If you have no knowledge of an industry but have an interest in exploring situations, extra steps are recommended. As mentioned, the easiest way to acquire knowledge of a new industry, and gain credibility for it, is to read trade publications. They will bring you up to date on personnel changes, new products, information on companies, and challenges as seen by industry leaders.
Another way to acquire knowledge is to talk with executives already in the field. In some cases you can go further by getting more formal input, attending trade shows and the like. The most radical approach is to take a lower level job in an industry in order to acquire knowledge.
During the last decade we’ve witnessed declines in many industries.

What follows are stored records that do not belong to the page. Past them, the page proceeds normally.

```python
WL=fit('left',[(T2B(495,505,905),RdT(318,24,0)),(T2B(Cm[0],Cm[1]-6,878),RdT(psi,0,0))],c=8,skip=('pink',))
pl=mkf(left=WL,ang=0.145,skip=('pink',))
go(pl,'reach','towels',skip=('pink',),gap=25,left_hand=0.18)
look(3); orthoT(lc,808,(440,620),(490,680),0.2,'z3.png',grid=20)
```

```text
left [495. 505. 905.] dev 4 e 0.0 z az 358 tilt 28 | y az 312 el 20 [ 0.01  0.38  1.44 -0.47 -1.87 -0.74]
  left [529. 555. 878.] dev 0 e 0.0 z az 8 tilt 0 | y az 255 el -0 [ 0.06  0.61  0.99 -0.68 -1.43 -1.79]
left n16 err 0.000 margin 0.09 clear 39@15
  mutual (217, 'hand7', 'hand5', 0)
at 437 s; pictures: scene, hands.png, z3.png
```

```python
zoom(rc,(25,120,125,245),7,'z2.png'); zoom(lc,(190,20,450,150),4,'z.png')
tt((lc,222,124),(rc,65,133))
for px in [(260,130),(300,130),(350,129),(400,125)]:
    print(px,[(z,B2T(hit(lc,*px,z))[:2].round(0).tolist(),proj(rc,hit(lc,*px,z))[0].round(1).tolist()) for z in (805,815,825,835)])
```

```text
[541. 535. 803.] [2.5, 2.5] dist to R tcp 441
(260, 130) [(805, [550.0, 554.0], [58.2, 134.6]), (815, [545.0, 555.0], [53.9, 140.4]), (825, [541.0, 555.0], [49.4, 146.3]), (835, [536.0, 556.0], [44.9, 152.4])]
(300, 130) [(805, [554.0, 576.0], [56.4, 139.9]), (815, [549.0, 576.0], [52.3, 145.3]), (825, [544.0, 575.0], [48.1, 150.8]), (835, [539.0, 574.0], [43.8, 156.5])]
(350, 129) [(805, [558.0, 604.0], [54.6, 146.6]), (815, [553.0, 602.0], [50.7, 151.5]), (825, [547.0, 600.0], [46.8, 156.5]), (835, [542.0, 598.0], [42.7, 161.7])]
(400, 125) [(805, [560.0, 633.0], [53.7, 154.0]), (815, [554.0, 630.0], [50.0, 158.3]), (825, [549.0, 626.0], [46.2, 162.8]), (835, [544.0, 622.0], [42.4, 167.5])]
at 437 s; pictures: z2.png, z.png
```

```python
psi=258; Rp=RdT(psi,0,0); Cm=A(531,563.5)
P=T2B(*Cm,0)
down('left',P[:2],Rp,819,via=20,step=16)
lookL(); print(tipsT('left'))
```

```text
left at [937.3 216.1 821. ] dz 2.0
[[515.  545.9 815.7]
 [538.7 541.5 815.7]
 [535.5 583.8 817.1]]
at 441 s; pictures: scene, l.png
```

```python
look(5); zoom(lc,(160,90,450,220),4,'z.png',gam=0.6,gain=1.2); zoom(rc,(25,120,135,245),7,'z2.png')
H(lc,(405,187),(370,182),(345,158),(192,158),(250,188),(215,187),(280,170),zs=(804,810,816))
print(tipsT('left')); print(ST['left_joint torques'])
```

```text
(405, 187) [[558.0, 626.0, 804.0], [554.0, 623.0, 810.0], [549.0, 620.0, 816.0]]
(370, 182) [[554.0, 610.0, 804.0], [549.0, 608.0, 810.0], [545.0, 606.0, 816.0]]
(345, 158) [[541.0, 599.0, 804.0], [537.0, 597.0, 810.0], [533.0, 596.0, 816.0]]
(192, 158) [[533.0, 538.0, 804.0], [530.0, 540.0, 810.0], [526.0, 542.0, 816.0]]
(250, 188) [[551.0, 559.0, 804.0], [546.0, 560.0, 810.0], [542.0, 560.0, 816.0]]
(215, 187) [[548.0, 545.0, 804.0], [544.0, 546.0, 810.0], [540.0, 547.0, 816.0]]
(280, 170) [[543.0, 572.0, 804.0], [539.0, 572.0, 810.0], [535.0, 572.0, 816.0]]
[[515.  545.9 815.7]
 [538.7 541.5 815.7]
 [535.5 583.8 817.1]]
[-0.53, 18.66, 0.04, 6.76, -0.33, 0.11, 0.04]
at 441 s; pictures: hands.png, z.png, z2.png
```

However, don’t overlook opportunities in troubled industries. Executives who have worked for firms under pressure often find they can be valuable to distributors or consulting firms. Those who learned tough lessons in competitive battles can function as veterans in any industry.
As you begin to consider industry options, you’ll also need to decide whether you should take a narrow view. This is essential if there are a lot of growth companies in the industries to which you relate best.
However, if you are part of an industry that is suffering a decline, then you will want to adopt a broad view of your options. The more you understand the dynamics of a market, the more you can spot potential opportunities.
Historically, executives tend to overrate the barriers and to underrate their own abilities to make contributions in new areas. It is, of course, up to you to take the initiative to learn something about new companies, new industries, and the problems and opportunities they face.
As you review potential industries of interest, remember that while glamorous high tech and service businesses receive 90% of the publicity today, many executives will find far more opportunities in industries that are considered low tech or non-glamorous by today’s standards.